LD: What piece of gear was your workhorse? What else came in handy?
CA: I love the sound of the mic-pres and EQ on the Yamaha PM5000 console. That and the Galileo from Meyer for processing and distribution were our best tools on this show. This is, of course, secondary to having a good mix engineer.
JK: The Vari-Lite VL3500 was by far the most utilized piece of equipment for lighting this production. It allowed us to shape rooms into boxes that could then become circles or to have two characters in down pools of light that then would come together as one—particularly useful for telling the story of Fräulein Schneider and Herr Schultz. The lighting package was made up of four VL3500 spots, five SGM Giotto Spots, two Rosco I-Cue Intelligent Mirrors, 12 L+E Mini-Strips, approximately 300 ETC Source Four ellipsoidals, 50 Wybron Forerunner scrollers, six Altman Far Cycs, 60 Birdies, a Le Maitre Radiance Hazer, and a multitude of practical sources. The console was an ETC Obsession 2 750.

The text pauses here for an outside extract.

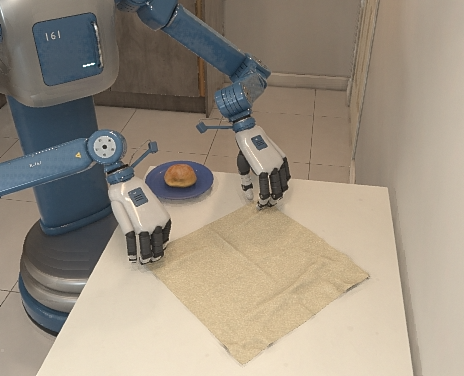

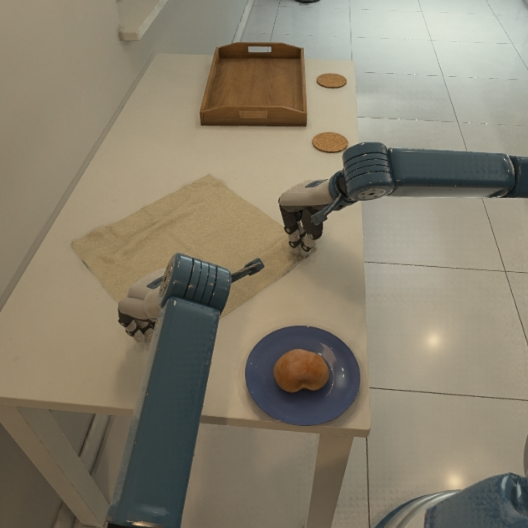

BSB: The theatre agreed to build an elevator for the train to lift out of the deck—something new for the theatre. Chicago Flyhouse built the winch elevator that brought the train car up and down very quickly for the top and finale of the show. We could adjust the speed, which was brilliant.

LD: What were the main challenges during rehearsals/programming?
BSB: Time is always a challenge at Drury Lane. Debbie Reynolds’ week-long performance did not make it any easier. The set was built so that the crew could install half of the deck and upstage part of the set. They then loaded in Reynolds’ set downstage of ours. The crew had to strike her set and continue loading in our set on Sunday night to be ready for tech on Tuesday. It was a little crazy, but Julie Walker, Drury Lane’s production manager, and the crew did an exceptional job. Brad Gonda, the TD, went over to the shop when they struck the set to make sure that everything was labeled correctly for the install. It was one of the smoothest processes, logistically and artistically, which really showed on stage.